Growing up on Belfast’s Falls Road was no preparation for life as a film star, and yet the actor Martin McCann pulls off the role of the U2 frontman

When Martin McCann finished auditioning for the role of a teenage Bono, director Nick Hamm told him “it’s good, it’s close, it’s not perfect”. Apart from height, it is difficult to find similarities between the 27-year-old Belfast actor and the U2 front man. McCann’s lyrical, northern inflections contrast with Bono’s mild Dublin lilt, and his jaw and frame are too narrow. The actor’s eyebrows aren’t right either, and his hair is humdrum compared with the styles of Bono’s early days.

Even McCann couldn’t see it — nobody had ever said he looked like Bono — but Hamm gave him the part right there in the audition room. It turned out to be a venerable act of directorial vision. McCann acquired a wig and sunglasses for the film Killing Bono, and perfected the musician’s accent, soft-spoken manner and smile — the actor’s grin is particularly good. In fact, the performance is so plausible it almost seems like bad acting, and begins to feel more like a cameo from a singer than a meaty role written for an actor.

However you look at it, McCann did a good job. He prepared for the role by studying U2’s early material — he was a fan anyway — and talked to people who knew the singer when he was still Paul Hewson, including Ian Flooks, a friend and former U2 agent. Yet McCann was careful to remain an actor and not a mimic.

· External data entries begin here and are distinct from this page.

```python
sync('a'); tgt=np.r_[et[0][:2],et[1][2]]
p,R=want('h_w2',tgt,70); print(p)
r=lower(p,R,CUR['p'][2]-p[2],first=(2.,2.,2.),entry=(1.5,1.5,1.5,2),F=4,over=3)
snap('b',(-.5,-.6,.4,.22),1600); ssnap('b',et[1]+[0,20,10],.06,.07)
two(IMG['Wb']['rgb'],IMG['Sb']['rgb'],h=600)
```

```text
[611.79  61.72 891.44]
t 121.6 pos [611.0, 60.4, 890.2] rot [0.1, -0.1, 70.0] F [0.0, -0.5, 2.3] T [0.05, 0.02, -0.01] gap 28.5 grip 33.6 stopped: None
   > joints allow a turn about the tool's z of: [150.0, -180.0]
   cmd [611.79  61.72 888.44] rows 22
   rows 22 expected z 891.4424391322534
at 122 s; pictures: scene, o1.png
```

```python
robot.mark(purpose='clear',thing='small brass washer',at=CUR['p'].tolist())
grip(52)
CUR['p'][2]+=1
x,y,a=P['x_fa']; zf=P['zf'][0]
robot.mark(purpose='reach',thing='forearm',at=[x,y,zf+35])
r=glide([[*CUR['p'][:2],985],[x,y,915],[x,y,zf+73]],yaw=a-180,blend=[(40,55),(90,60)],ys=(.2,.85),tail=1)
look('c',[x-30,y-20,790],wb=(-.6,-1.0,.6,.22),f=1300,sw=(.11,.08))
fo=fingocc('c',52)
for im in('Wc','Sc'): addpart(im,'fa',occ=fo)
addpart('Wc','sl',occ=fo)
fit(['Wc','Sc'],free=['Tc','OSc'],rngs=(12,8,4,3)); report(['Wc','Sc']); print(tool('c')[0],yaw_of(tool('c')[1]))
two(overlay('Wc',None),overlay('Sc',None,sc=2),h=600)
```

Killing Bono is based on a true story about two brothers who attended the same secondary school as U2 and tried to start their own band. The McCormick brothers, played by Robert Sheehan of E4’s Misfits and the Chronicles of Narnia star Ben Barnes, were doomed to strum forever in the shadow of their successful classmates. Neil McCormick, now a music journalist, originally told the story in the book I Was Bono’s Doppelgänger, but it was the U2 singer who came up with the movie title, saying: “I know a few people who would wear that on a T-shirt.”

“Bono has seen it and liked it,” says McCann. “Nick Hamm said he sent me his thanks. I haven’t met Bono in the flesh yet but [the band] liked it. They were happy. I just wanted him to be a young, normal guy. There are a lot of ideas about who or what Bono is. Anyone I’ve spoken to, who knows him directly, says he was just a nice, intelligent young man.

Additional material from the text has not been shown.